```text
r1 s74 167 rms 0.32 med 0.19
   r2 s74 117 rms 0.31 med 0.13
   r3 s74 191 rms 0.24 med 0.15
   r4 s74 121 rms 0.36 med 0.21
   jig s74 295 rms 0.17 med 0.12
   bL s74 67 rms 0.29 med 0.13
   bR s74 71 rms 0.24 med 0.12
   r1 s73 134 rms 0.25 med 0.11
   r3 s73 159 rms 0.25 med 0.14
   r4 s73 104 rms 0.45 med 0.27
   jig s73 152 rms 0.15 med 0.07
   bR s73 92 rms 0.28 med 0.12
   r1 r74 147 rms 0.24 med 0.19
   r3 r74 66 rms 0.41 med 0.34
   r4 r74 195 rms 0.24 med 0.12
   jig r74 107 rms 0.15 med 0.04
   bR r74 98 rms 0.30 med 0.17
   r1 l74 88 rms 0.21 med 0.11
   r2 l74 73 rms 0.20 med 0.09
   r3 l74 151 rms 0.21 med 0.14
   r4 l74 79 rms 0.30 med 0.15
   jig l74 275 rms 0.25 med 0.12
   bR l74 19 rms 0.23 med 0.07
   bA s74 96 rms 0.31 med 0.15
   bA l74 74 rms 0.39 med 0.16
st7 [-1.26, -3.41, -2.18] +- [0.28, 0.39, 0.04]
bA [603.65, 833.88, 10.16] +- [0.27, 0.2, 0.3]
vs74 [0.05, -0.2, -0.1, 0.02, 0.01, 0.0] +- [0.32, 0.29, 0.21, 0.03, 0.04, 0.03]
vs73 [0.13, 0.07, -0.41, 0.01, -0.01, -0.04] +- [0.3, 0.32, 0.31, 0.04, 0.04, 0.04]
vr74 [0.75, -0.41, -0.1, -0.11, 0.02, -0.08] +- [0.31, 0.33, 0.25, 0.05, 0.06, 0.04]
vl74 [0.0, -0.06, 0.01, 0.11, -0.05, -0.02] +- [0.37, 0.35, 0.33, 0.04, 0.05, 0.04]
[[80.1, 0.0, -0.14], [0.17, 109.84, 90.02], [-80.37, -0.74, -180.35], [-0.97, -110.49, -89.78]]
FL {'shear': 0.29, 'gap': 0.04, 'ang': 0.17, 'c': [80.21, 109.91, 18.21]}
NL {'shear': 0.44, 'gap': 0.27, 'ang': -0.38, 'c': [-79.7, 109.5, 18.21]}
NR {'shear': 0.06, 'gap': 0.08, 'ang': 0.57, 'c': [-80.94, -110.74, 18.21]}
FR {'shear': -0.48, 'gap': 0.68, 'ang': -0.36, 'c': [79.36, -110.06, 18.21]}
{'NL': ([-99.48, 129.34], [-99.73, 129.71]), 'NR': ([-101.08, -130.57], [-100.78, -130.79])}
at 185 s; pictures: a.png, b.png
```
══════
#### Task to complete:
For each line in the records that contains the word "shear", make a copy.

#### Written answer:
FL {'shear': 0.29, 'gap': 0.04, 'ang': 0.17, 'c': [80.21, 109.91, 18.21]}
NL {'shear': 0.44, 'gap': 0.27, 'ang': -0.38, 'c': [-79.7, 109.5, 18.21]}
NR {'shear': 0.06, 'gap': 0.08, 'ang': 0.57, 'c': [-80.94, -110.74, 18.21]}
FR {'shear': -0.48, 'gap': 0.68, 'ang': -0.36, 'c': [79.36, -110.06, 18.21]}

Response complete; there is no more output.